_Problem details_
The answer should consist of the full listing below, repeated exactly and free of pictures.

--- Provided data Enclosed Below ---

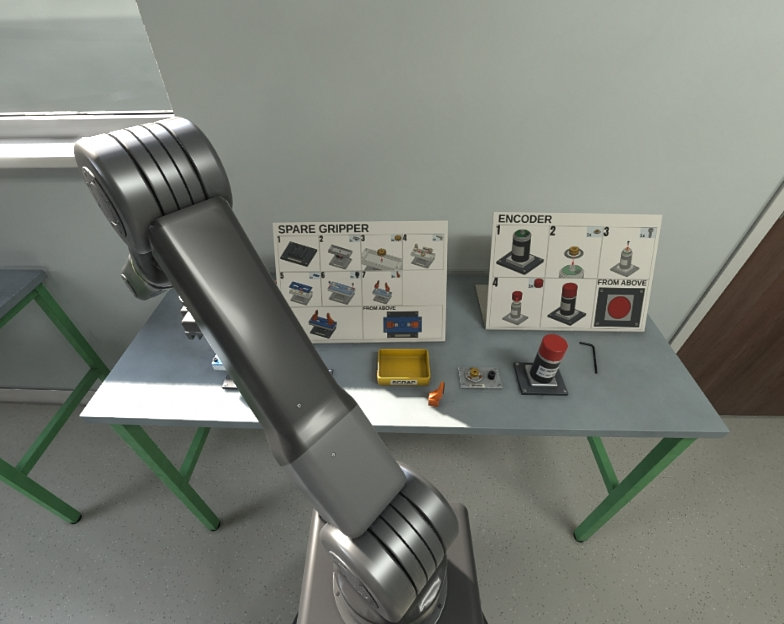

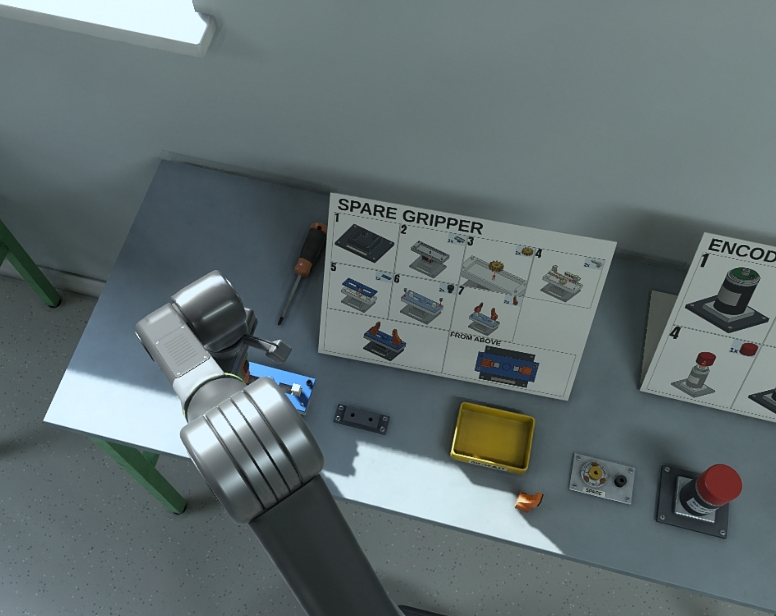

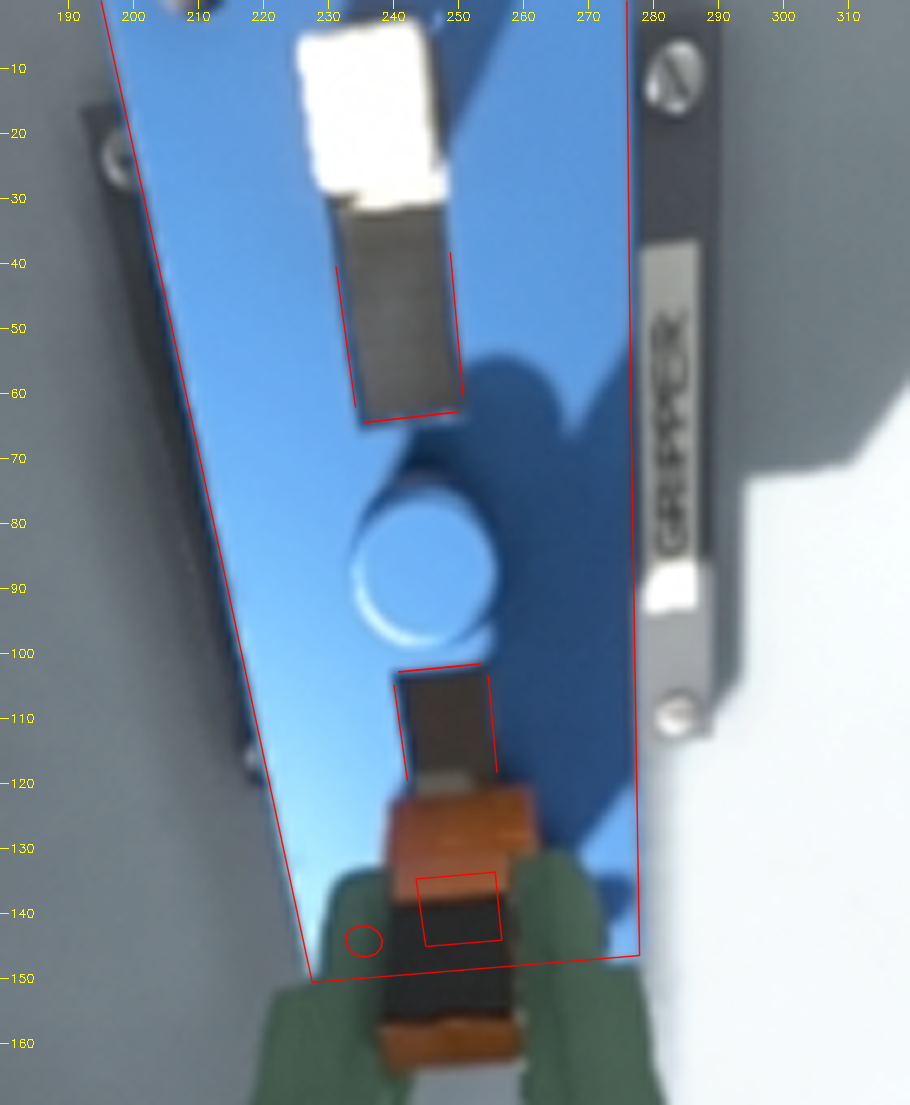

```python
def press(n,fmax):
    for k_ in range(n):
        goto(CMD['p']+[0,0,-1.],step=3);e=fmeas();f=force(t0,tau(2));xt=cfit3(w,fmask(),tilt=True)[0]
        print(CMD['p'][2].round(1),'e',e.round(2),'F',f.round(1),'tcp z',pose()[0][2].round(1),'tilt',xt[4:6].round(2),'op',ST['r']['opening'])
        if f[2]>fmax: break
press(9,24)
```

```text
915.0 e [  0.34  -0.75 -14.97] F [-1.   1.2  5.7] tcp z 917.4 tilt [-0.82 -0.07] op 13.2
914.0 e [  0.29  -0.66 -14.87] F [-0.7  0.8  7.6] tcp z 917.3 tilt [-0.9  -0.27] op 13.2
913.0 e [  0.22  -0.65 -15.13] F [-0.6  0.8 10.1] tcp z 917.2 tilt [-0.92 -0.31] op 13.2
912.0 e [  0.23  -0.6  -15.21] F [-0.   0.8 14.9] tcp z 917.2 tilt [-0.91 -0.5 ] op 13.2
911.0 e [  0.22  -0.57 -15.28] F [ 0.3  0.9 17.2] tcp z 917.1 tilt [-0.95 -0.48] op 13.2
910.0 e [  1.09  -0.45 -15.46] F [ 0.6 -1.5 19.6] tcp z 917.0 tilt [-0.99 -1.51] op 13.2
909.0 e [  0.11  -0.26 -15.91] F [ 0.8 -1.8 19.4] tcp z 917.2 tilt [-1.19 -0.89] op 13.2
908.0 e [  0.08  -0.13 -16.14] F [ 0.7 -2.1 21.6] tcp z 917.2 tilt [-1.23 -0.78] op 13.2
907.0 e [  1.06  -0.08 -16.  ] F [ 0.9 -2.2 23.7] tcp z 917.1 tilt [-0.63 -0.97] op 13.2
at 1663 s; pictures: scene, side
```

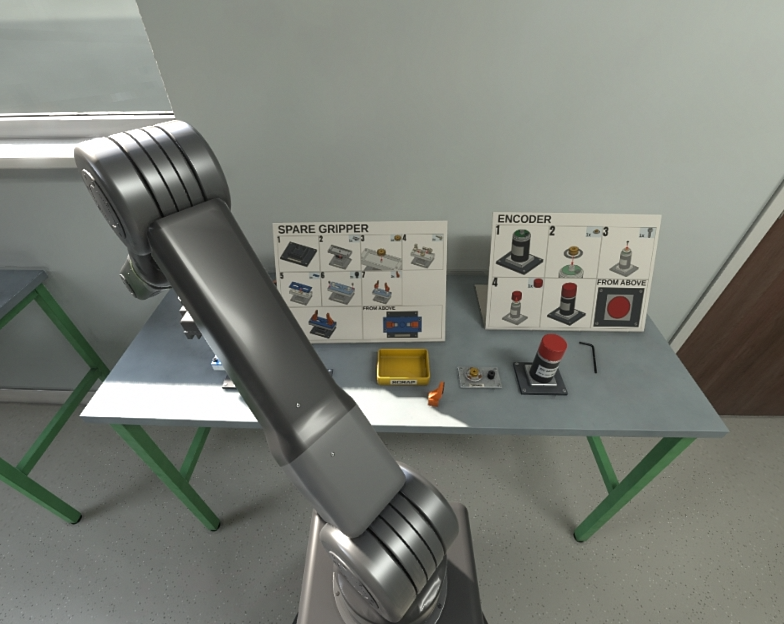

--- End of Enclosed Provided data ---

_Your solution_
```python
def press(n,fmax):
    for k_ in range(n):
        goto(CMD['p']+[0,0,-1.],step=3);e=fmeas();f=force(t0,tau(2));xt=cfit3(w,fmask(),tilt=True)[0]
        print(CMD['p'][2].round(1),'e',e.round(2),'F',f.round(1),'tcp z',pose()[0][2].round(1),'tilt',xt[4:6].round(2),'op',ST['r']['opening'])
        if f[2]>fmax: break
press(9,24)
```

```text
915.0 e [  0.34  -0.75 -14.97] F [-1.   1.2  5.7] tcp z 917.4 tilt [-0.82 -0.07] op 13.2
914.0 e [  0.29  -0.66 -14.87] F [-0.7  0.8  7.6] tcp z 917.3 tilt [-0.9  -0.27] op 13.2
913.0 e [  0.22  -0.65 -15.13] F [-0.6  0.8 10.1] tcp z 917.2 tilt [-0.92 -0.31] op 13.2
912.0 e [  0.23  -0.6  -15.21] F [-0.   0.8 14.9] tcp z 917.2 tilt [-0.91 -0.5 ] op 13.2
911.0 e [  0.22  -0.57 -15.28] F [ 0.3  0.9 17.2] tcp z 917.1 tilt [-0.95 -0.48] op 13.2
910.0 e [  1.09  -0.45 -15.46] F [ 0.6 -1.5 19.6] tcp z 917.0 tilt [-0.99 -1.51] op 13.2
909.0 e [  0.11  -0.26 -15.91] F [ 0.8 -1.8 19.4] tcp z 917.2 tilt [-1.19 -0.89] op 13.2
908.0 e [  0.08  -0.13 -16.14] F [ 0.7 -2.1 21.6] tcp z 917.2 tilt [-1.23 -0.78] op 13.2
907.0 e [  1.06  -0.08 -16.  ] F [ 0.9 -2.2 23.7] tcp z 917.1 tilt [-0.63 -0.97] op 13.2
at 1663 s; pictures: scene, side
```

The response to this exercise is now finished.